In some ways, I think it's because this right is so taken
for granted that it still does not compute for some heterosexuals
that gay people don't have it. I have been invited to my fair
share of weddings. At no point, I think, has it dawned on
any of the participants that I was being invited to a ceremony
from which I was legally excluded. I have heard no apologies,
no excuses, no reassurances that the couple marrying would
support my own marriage or my legal right to it. Friends mention
their marriages with ease and pleasure without it even occurring
to them that they are flaunting a privilege constructed specifically
to stigmatize the person they are talking to. They are not
bad people; they are not homophobes. Like whites inviting
token black guests to functions at all-white country clubs,
they think they are extending you an invitation when they
are actually demonstrating your exclusion. They just don't
get it. And some, of course, never will.
There's one more thing. When an extremely basic civil right
is involved, it seems to me the burden of proof should lie
with those who seek to deny it to a small minority of citizens,
not with those who seek to extend it. So far, the opposite
has been the case. Those of us who have argued for this basic
equality have been asked to prove a million negatives: that
the world will not end, that marriage will not collapse, that
this reform will not lead to polygamy and incest and bestiality
and the fall of Rome. Those who wish to deny it, on the other
hand, have been required to utter nothing more substantive
than Hillary Clinton's terse, incoherent dismissal. Gore,
for example, has still not articulated a persuasive reason
for his opposition to gay marriage, beyond a one-sentence
affirmation of his own privilege. But surely if civil marriage
involves no substantive requirement that adult gay men and
women cannot fulfill, if gay love truly is as valid as straight
love, and if civil marriage is a deeper constitutional right
than the right to vote, then the continued exclusion of gay
citizens from civil marriage is a constitutional and political
enormity. It is those who defend the status quo who should
be required to prove their case beyond even the slightest
doubt.
They
won't have to, of course. The media will congratulate George
W. Bush merely for conceding that the gay people supporting
his campaign are human beings. Gore will be told by his pollsters
that supporting the most basic civil right for homosexuals
would be political suicide, and he will surely defer to them.
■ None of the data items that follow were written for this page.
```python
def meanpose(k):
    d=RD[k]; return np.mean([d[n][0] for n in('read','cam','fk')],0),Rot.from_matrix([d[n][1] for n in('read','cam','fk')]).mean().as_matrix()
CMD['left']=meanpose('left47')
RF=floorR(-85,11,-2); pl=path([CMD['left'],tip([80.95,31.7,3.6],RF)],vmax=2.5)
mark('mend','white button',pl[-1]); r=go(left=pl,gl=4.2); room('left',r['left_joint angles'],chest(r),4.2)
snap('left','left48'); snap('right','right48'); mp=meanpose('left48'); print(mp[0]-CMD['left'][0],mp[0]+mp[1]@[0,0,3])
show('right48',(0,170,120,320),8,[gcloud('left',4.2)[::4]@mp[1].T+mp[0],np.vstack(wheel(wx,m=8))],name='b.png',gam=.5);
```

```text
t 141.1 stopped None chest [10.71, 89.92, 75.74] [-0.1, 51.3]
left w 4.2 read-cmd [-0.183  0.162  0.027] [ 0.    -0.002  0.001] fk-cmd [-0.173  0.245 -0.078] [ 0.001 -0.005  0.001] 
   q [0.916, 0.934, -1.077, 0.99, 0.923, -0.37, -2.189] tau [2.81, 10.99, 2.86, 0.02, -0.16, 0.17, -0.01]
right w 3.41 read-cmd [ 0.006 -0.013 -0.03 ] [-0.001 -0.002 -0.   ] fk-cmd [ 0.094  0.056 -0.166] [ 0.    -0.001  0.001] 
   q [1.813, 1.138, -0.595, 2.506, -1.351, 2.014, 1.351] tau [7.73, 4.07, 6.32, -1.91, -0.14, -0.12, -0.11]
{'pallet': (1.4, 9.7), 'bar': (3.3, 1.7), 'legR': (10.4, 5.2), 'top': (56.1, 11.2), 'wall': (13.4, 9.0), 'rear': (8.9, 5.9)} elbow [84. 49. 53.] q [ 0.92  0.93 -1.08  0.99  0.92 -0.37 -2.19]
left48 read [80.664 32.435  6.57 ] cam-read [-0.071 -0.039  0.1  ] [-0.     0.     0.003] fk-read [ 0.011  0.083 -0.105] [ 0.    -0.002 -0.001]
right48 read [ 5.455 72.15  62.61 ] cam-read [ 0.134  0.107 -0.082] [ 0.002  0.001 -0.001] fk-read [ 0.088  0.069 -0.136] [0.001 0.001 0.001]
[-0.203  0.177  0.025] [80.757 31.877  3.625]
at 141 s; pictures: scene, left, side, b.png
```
That is politics, and I have learned to expect nothing more
from either candidate. But the principle of the matter is
another issue. To concede that gay adults are responsible
citizens, to concede that there will be no tangible damage
to the institution of marriage by their inclusion within it,
and then to offer gay men and women a second-class institution
called civil union makes no sense. It's a well-meaning surrender
to unfounded fear. Liberals of any stripe should see this.
The matter is ultimately simple enough. Gay men and women
are citizens of this country. After two centuries of invisibility
and persecution, they deserve to be recognized as such.